CA Paris, Pôle 1 ch. 3, 20 septembre 2016, n° 16-15359

PARIS

Arrêt

PARTIES

Demandeur :

SFR (SA)

Défendeur :

Arvato Business Développement Services France (SARL)

COMPOSITION DE LA JURIDICTION

Président :

Mme Roy-Zenati

Conseillers :

Mmes Grivel, Quentin de Gromard

Avocats :

Mes Galland, Colin, Guizard, Danis

T. com. Paris, prés., du 13 juill. 2016

13 juillet 2016

Faits et procédure

La SA Société Française de Radiotéléphone (SFR) et la SARL Arvato Business Développement Services France (ABDSF) ont conclu le 30 mars 2010 un contrat-cadre de prestation de service n° 2009/01524 aux termes duquel la société ABDSF assure la gestion de l'assistance téléphonique pour les abonnés de la société SFR.

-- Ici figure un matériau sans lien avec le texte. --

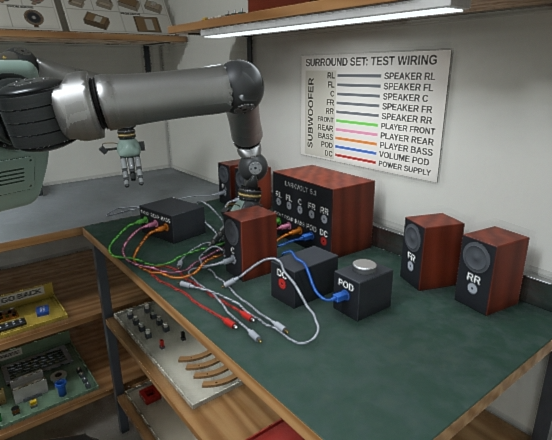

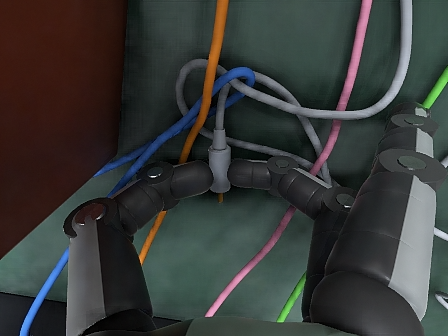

Ce contrat-cadre a été complété par cinq avenants dont un avenant n° 3, conclu le 1er août 2014, par lequel les parties ont convenu que leurs relations contractuelles prendraient fin le 30 septembre 2016, à condition de confirmer la dénonciation du contrat en observant un préavis de six mois, soit avant le 30 mars 2016.

En application de ce contrat-cadre les parties ont également conclu le 30 mars 2010 une convention d'exécution de prestation de services " SFR Touch " n° 2009/01525, qui a fait elle-même l'objet de plusieurs avenants, l'avenant n° 4 prorogeant la durée de cette convention d'exécution jusqu'au 30 septembre 2016.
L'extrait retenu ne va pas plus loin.